/PhysMoP

Code repository for Incorporating Physics Principles for Precise Human Motion Prediction

Primary LanguagePythonMIT LicenseMIT

PhysMoP: Incorporating Physics Principles for Precise Human Motion Prediction

Incorporating Physics Principles for Precise Human Motion Prediction
Yufei Zhang, Jeffrey O. Kephart, Qiang Ji
WACV2024, Paper | SupMat

This repository includes the training and evaluation code for the above paper.

Installation

Environment

conda create -n physmop python=3.8
conda activate physmop
pip install -r requirements.txt

3D Human Model

Please download SMPL and SMPL-H, and store them under the current directory as

|--dataset
|  |--smpl_official
|     |--female
|       |--model.npz
|     |--male
|       |--model.npz
|     |--neutral
|       |--model.npz
|     |-- processed_basicModel_neutral_lbs_10_207_0_v1.0.0.pkl

PhysMoP Model Training & Evaluation

Please follow the procedure below to conduct the experiments on AMASS.

Data Preparation

Download the raw 3D motion sequence data from AMASS (should be similar for Human3.6M and 3DPW), and store them under the current directory as

|--dataset
|  |--data_raw
|     |--AMASS
|       |--ACCAD
|       |--BioMotionLab_NTroje
|       |--CMU
|       |-- .
|       |-- .
|       |-- .
|  |--data_processed

Preprocess the raw data

python AMASS.py

Training

PhysMoP is trained in three steps:

1. Train the data-driven model

python train_script.py --name data --data True --num_epochs 5 --keypoint_loss_weight_data 1 --pose_loss_weight_data 2

2. Train the physics-based model with the checkpoint (DATA_CHECKPOINT) obtained from step 1.

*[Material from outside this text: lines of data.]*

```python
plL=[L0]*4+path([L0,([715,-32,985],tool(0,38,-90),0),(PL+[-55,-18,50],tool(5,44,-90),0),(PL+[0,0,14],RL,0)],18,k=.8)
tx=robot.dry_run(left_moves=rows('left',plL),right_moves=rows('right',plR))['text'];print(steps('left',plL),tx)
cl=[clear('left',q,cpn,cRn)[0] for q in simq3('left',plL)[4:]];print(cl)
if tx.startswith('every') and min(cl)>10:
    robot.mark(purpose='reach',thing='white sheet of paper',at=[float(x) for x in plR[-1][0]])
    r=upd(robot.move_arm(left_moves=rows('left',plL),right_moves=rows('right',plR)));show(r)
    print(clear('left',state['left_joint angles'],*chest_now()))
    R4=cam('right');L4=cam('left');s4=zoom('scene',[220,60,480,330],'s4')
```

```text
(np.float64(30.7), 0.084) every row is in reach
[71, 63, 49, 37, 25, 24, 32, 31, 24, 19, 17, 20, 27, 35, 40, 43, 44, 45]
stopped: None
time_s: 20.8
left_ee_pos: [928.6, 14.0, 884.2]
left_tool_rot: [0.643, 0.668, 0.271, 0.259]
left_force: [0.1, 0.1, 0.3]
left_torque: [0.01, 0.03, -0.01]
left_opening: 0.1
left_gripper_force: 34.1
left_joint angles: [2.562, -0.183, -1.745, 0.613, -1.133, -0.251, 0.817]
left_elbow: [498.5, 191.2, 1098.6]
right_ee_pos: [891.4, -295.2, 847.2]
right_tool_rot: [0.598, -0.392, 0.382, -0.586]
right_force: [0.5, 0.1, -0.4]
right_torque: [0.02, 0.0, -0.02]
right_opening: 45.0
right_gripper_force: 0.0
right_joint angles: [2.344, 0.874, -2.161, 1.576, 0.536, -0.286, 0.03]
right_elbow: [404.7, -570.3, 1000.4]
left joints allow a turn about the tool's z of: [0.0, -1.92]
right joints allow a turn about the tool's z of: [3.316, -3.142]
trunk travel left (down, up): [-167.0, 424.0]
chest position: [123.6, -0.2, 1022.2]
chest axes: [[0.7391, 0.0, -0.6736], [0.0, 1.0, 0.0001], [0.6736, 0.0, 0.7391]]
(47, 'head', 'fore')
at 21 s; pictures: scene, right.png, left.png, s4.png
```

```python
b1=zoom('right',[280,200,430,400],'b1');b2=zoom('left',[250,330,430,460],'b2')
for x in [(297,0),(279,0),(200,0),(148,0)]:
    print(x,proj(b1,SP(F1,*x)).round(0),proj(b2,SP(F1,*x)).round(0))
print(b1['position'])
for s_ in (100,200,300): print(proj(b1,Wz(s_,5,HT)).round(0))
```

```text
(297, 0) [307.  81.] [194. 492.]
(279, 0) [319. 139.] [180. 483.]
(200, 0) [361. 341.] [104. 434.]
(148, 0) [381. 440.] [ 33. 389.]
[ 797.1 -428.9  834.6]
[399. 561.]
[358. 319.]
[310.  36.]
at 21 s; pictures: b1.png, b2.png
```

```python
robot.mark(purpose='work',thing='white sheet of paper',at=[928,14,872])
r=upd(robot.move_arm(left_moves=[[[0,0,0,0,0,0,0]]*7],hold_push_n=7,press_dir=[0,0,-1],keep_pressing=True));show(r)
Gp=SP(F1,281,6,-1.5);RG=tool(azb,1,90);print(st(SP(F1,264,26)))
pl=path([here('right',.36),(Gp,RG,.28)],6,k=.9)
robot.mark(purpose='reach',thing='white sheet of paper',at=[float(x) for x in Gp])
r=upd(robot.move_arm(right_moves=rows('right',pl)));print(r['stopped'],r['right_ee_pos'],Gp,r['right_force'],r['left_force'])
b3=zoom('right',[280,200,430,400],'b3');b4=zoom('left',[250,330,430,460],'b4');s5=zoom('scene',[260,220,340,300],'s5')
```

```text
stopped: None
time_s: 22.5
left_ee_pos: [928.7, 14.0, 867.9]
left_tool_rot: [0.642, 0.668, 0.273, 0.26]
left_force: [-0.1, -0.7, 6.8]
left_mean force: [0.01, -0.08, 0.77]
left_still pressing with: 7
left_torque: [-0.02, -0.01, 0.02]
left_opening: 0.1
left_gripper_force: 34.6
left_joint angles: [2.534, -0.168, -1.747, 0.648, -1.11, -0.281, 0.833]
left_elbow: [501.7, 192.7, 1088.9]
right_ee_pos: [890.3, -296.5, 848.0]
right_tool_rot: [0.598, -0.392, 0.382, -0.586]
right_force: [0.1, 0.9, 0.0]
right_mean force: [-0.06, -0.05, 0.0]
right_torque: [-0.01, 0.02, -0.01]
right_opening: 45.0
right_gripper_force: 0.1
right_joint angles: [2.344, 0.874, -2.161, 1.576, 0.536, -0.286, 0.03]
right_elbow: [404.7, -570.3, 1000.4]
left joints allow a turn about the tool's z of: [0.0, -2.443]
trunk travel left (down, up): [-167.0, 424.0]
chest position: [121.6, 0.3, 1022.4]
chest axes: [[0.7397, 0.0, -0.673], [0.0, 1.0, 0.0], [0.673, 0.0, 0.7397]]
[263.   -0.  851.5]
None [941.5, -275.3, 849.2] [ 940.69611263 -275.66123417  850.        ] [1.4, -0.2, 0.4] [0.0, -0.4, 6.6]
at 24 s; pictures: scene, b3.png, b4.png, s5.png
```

python train_script.py --name data_physics --data True --physics True --pretrained_checkpoint DATA_CHECKPOINT --keypoint_loss_weight_physics_gt 1 --pose_loss_weight_physics_gt 2 --num_epochs 2 --keypoint_loss_weight_data 1 --pose_loss_weight_data 2 --resume

3. Fix the data-driven and physics-based model and train the fusion model with the checkpoint (PHYSICS_CHECKPOINT) obtained from step 2.

python train_script.py --name data_physics_fusion --data True --physics True --fix_weight True --fusion True --pretrained_checkpoint PHYSICS_CHECKPOINT --keypoint_loss_weight_physics_gt 1 --pose_loss_weight_physics_gt 2 --num_epochs 2 --keypoint_loss_weight_data 1 --pose_loss_weight_data 2 --keypoint_loss_weight_fusion 1 --pose_loss_weight_fusion 2

The saved model checkpoint can be found at './logs'.

Evaluation

To evaluate a model saved at CHECKPOINT_PATH, please run

python eval.py --checkpoint CHECKPOINT_PATH

After code re-organization, we re-produced the results as

AMASS-Test 80ms 160ms 320ms 400ms 560ms 720ms 880ms 1000ms
MPJPE (mm) 0.4 2.0 9.4 14.2 24.4 36.1 48.0 61.9

The evaluated checkpoint, which includes model weights and training log, can be downloaded via FINAL_MODEL.

Citation

If you find our work useful, please consider citing the paper:

@InProceedings{Zhang_2024_WACV,
    author    = {Zhang, Yufei and Kephart, Jeffrey O. and Ji, Qiang},
    title     = {Incorporating Physics Principles for Precise Human Motion Prediction},
    booktitle = {Proceedings of the IEEE/CVF Winter Conference on Applications of Computer Vision (WACV)},
    month     = {January},
    year      = {2024},
    pages     = {6164-6174}
}

If you have questions or encouter any issues when running the code, feel free to open an issue or directly contact me via: zhangy76@rpi.edu.

References

Part of our code is developed based on siMLPe. The SMPL model data is downloaded from SMPL-X model. We thank them for generously sharing their outstanding work.